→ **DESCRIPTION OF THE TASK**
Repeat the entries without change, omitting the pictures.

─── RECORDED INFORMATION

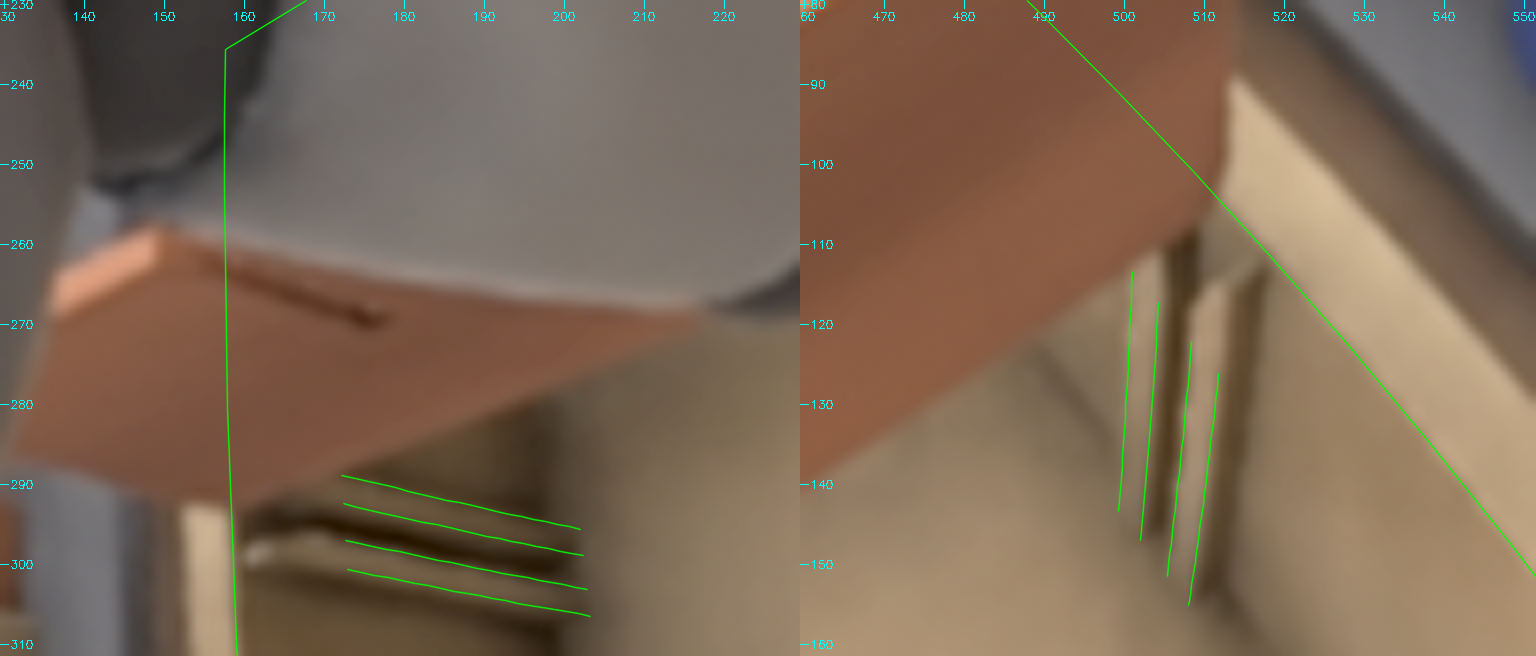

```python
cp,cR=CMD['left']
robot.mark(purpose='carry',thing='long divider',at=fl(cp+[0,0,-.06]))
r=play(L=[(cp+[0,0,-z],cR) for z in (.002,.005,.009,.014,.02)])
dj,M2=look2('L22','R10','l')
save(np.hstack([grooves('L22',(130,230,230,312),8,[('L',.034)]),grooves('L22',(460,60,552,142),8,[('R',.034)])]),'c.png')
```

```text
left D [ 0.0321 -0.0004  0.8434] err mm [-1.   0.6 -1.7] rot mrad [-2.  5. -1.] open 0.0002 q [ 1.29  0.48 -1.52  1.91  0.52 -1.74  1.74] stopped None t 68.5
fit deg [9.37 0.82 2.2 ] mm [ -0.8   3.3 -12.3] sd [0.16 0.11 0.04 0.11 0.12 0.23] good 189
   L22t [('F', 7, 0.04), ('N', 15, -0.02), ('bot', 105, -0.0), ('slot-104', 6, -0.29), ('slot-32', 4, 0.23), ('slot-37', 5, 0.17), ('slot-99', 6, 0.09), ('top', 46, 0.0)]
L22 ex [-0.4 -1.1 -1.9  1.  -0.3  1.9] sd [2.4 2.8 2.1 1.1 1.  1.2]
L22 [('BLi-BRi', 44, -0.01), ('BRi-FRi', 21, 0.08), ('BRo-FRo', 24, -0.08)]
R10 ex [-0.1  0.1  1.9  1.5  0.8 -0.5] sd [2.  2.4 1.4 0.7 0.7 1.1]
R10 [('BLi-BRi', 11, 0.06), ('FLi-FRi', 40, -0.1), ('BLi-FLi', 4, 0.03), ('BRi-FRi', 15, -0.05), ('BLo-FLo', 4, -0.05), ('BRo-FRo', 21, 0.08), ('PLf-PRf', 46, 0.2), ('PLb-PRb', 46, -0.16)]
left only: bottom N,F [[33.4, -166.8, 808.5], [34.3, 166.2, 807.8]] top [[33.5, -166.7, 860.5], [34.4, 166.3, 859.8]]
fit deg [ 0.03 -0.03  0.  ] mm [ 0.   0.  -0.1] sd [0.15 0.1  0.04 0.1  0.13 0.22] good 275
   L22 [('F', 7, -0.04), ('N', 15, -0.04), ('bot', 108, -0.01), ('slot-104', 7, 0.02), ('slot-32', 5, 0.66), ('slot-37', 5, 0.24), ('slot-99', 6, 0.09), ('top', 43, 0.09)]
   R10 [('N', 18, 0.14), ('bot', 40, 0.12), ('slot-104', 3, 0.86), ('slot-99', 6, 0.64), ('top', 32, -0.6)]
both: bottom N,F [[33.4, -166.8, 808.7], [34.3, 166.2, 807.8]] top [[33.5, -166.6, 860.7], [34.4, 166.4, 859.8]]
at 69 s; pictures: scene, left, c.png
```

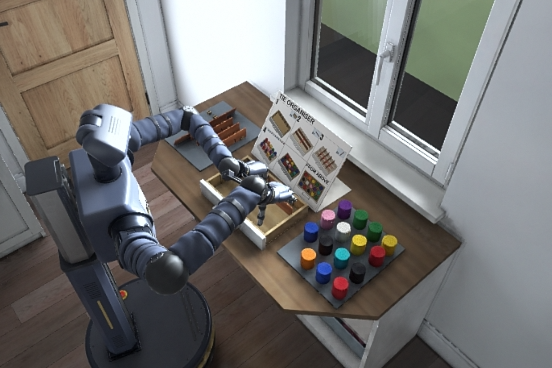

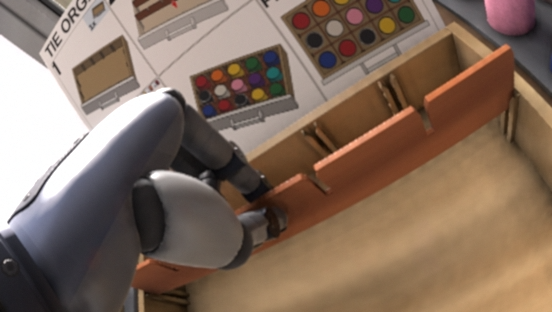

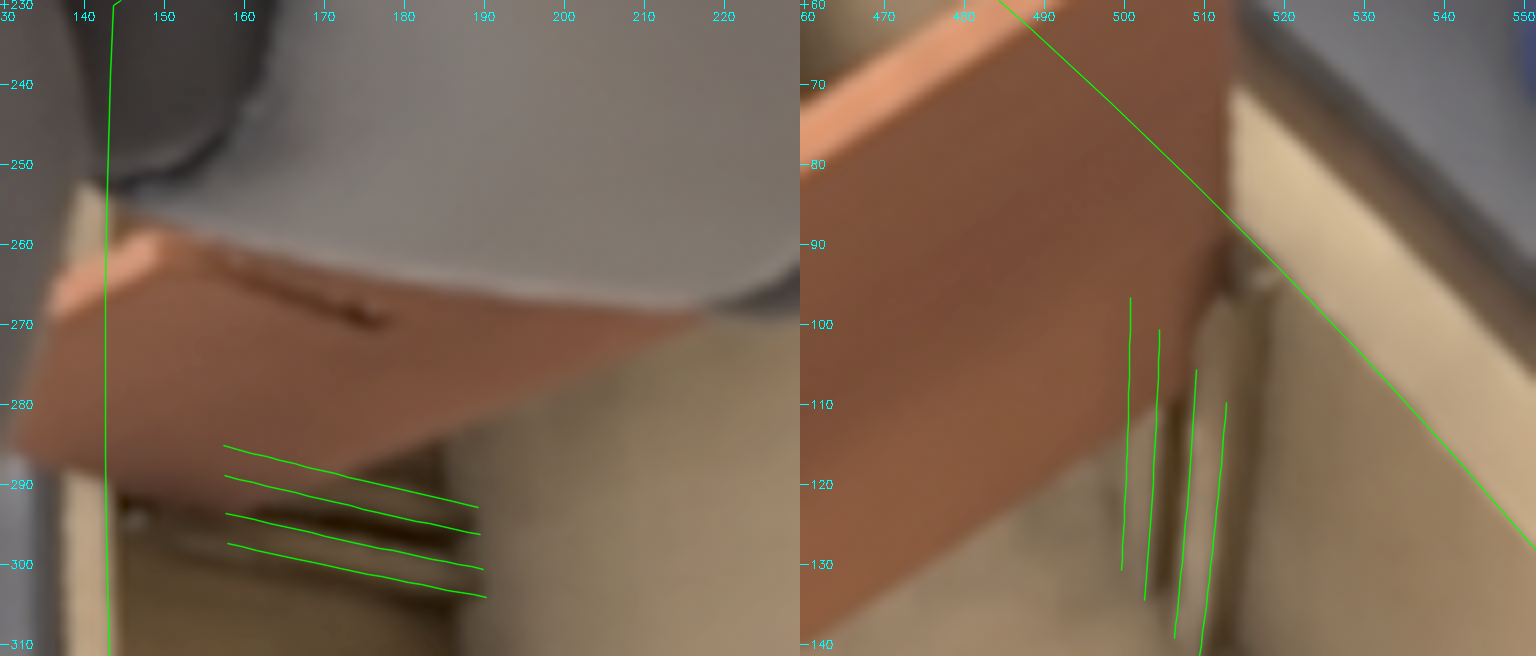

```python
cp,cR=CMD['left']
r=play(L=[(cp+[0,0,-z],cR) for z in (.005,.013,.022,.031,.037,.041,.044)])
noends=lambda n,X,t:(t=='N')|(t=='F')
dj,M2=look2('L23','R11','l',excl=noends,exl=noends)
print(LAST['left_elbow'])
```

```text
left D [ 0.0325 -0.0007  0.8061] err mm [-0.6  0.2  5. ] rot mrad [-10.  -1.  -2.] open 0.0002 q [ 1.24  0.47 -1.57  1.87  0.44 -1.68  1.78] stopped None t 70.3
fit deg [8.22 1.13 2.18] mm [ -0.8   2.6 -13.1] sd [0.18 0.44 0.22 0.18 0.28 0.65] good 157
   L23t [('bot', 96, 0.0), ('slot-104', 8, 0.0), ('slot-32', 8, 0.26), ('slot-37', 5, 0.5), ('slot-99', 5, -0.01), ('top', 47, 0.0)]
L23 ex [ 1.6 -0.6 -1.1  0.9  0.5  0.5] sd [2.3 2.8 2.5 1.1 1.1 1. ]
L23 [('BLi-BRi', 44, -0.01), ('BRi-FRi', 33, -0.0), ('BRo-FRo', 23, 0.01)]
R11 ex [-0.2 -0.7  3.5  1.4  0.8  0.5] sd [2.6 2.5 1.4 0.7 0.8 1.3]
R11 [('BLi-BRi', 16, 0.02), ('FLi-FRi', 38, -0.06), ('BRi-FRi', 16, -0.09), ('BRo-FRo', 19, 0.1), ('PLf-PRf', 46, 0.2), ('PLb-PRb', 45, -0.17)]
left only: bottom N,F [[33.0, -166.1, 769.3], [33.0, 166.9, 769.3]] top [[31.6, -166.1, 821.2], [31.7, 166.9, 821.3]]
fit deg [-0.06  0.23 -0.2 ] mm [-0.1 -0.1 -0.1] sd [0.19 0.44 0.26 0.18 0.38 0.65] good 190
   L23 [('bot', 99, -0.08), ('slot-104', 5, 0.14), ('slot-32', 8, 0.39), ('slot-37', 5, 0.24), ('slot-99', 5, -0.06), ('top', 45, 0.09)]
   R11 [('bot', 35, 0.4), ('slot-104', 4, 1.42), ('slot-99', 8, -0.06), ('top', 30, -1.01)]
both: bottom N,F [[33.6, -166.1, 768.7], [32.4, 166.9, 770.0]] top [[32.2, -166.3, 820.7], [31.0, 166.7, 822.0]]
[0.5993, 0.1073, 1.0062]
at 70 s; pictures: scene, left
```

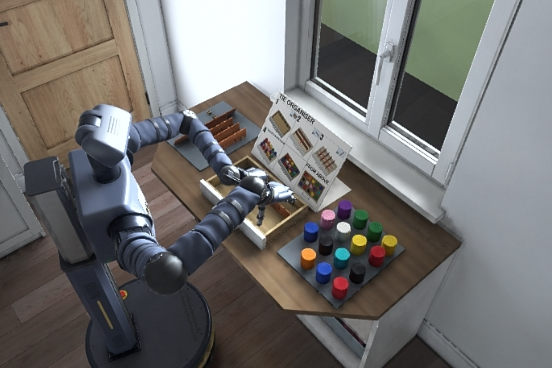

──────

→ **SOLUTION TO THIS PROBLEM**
```python
cp,cR=CMD['left']
robot.mark(purpose='carry',thing='long divider',at=fl(cp+[0,0,-.06]))
r=play(L=[(cp+[0,0,-z],cR) for z in (.002,.005,.009,.014,.02)])
dj,M2=look2('L22','R10','l')
save(np.hstack([grooves('L22',(130,230,230,312),8,[('L',.034)]),grooves('L22',(460,60,552,142),8,[('R',.034)])]),'c.png')
```

```text
left D [ 0.0321 -0.0004  0.8434] err mm [-1.   0.6 -1.7] rot mrad [-2.  5. -1.] open 0.0002 q [ 1.29  0.48 -1.52  1.91  0.52 -1.74  1.74] stopped None t 68.5
fit deg [9.37 0.82 2.2 ] mm [ -0.8   3.3 -12.3] sd [0.16 0.11 0.04 0.11 0.12 0.23] good 189
   L22t [('F', 7, 0.04), ('N', 15, -0.02), ('bot', 105, -0.0), ('slot-104', 6, -0.29), ('slot-32', 4, 0.23), ('slot-37', 5, 0.17), ('slot-99', 6, 0.09), ('top', 46, 0.0)]
L22 ex [-0.4 -1.1 -1.9  1.  -0.3  1.9] sd [2.4 2.8 2.1 1.1 1.  1.2]
L22 [('BLi-BRi', 44, -0.01), ('BRi-FRi', 21, 0.08), ('BRo-FRo', 24, -0.08)]
R10 ex [-0.1  0.1  1.9  1.5  0.8 -0.5] sd [2.  2.4 1.4 0.7 0.7 1.1]
R10 [('BLi-BRi', 11, 0.06), ('FLi-FRi', 40, -0.1), ('BLi-FLi', 4, 0.03), ('BRi-FRi', 15, -0.05), ('BLo-FLo', 4, -0.05), ('BRo-FRo', 21, 0.08), ('PLf-PRf', 46, 0.2), ('PLb-PRb', 46, -0.16)]
left only: bottom N,F [[33.4, -166.8, 808.5], [34.3, 166.2, 807.8]] top [[33.5, -166.7, 860.5], [34.4, 166.3, 859.8]]
fit deg [ 0.03 -0.03  0.  ] mm [ 0.   0.  -0.1] sd [0.15 0.1  0.04 0.1  0.13 0.22] good 275
   L22 [('F', 7, -0.04), ('N', 15, -0.04), ('bot', 108, -0.01), ('slot-104', 7, 0.02), ('slot-32', 5, 0.66), ('slot-37', 5, 0.24), ('slot-99', 6, 0.09), ('top', 43, 0.09)]
   R10 [('N', 18, 0.14), ('bot', 40, 0.12), ('slot-104', 3, 0.86), ('slot-99', 6, 0.64), ('top', 32, -0.6)]
both: bottom N,F [[33.4, -166.8, 808.7], [34.3, 166.2, 807.8]] top [[33.5, -166.6, 860.7], [34.4, 166.4, 859.8]]
at 69 s; pictures: scene, left, c.png
```




```python
cp,cR=CMD['left']
r=play(L=[(cp+[0,0,-z],cR) for z in (.005,.013,.022,.031,.037,.041,.044)])
noends=lambda n,X,t:(t=='N')|(t=='F')
dj,M2=look2('L23','R11','l',excl=noends,exl=noends)
print(LAST['left_elbow'])
```

```text
left D [ 0.0325 -0.0007  0.8061] err mm [-0.6  0.2  5. ] rot mrad [-10.  -1.  -2.] open 0.0002 q [ 1.24  0.47 -1.57  1.87  0.44 -1.68  1.78] stopped None t 70.3
fit deg [8.22 1.13 2.18] mm [ -0.8   2.6 -13.1] sd [0.18 0.44 0.22 0.18 0.28 0.65] good 157
   L23t [('bot', 96, 0.0), ('slot-104', 8, 0.0), ('slot-32', 8, 0.26), ('slot-37', 5, 0.5), ('slot-99', 5, -0.01), ('top', 47, 0.0)]
L23 ex [ 1.6 -0.6 -1.1  0.9  0.5  0.5] sd [2.3 2.8 2.5 1.1 1.1 1. ]
L23 [('BLi-BRi', 44, -0.01), ('BRi-FRi', 33, -0.0), ('BRo-FRo', 23, 0.01)]
R11 ex [-0.2 -0.7  3.5  1.4  0.8  0.5] sd [2.6 2.5 1.4 0.7 0.8 1.3]
R11 [('BLi-BRi', 16, 0.02), ('FLi-FRi', 38, -0.06), ('BRi-FRi', 16, -0.09), ('BRo-FRo', 19, 0.1), ('PLf-PRf', 46, 0.2), ('PLb-PRb', 45, -0.17)]
left only: bottom N,F [[33.0, -166.1, 769.3], [33.0, 166.9, 769.3]] top [[31.6, -166.1, 821.2], [31.7, 166.9, 821.3]]
fit deg [-0.06  0.23 -0.2 ] mm [-0.1 -0.1 -0.1] sd [0.19 0.44 0.26 0.18 0.38 0.65] good 190
   L23 [('bot', 99, -0.08), ('slot-104', 5, 0.14), ('slot-32', 8, 0.39), ('slot-37', 5, 0.24), ('slot-99', 5, -0.06), ('top', 45, 0.09)]
   R11 [('bot', 35, 0.4), ('slot-104', 4, 1.42), ('slot-99', 8, -0.06), ('top', 30, -1.01)]
both: bottom N,F [[33.6, -166.1, 768.7], [32.4, 166.9, 770.0]] top [[32.2, -166.3, 820.7], [31.0, 166.7, 822.0]]
[0.5993, 0.1073, 1.0062]
at 70 s; pictures: scene, left
```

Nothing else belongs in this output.